As a precautionary measure, Christo had given his crews instructions to close umbrellas whenever winds reached 35 m.p.h., but because they are cranked by hand, they could not be closed fast enough when winds unexpectedly picked up on Saturday. Christo officials have said they chose October because it was “the calmest month” in the windy pass, but private and public weather experts dispute that, saying storms often pass through in mid- to late-October.

Liability in the event of a lawsuit seemed to be foremost in public officials’ minds Monday. Keevil-Mathews’s mother-in-law, Shirley Bjornestad, said several attorneys already had telephoned, but the family had been busy making funeral arrangements and had not had time to think about filing a lawsuit.

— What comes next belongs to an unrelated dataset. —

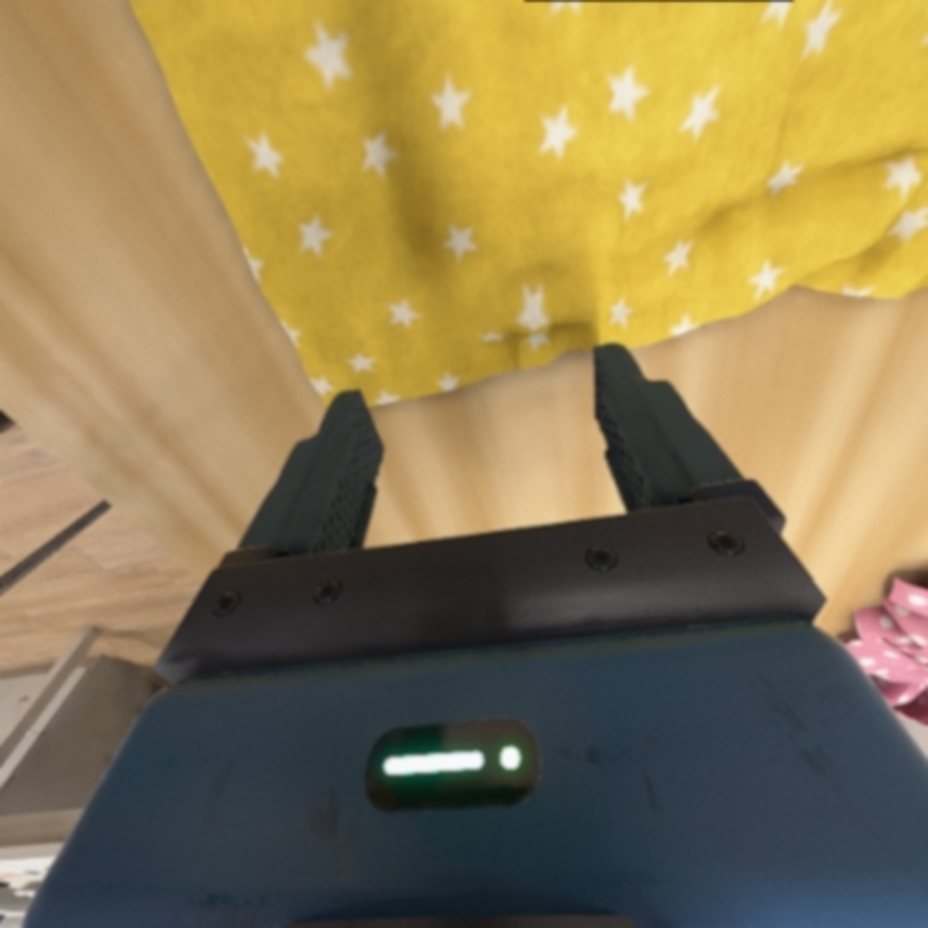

The umbrella that killed Keevil-Mathews was located on a Kern County right of way. In Bakersfield, County Counsel Bernie Barmann Sr. said the county’s land encroachment permit included a “hold harmless” clause, which guaranteed Christo would defend the county in the case of a suit.

The county also required proof of liability insurance for the project and Christo submitted a policy for $2 million, Barmann said, which covers the two counties, the state and private landowners who allowed umbrellas to be constructed on their properties.

Legal scholars say the counties likely would not have to share in any judgments against the project. Instead, they said, the liability would probably fall to Christo, to his designers and to the umbrella manufacturers.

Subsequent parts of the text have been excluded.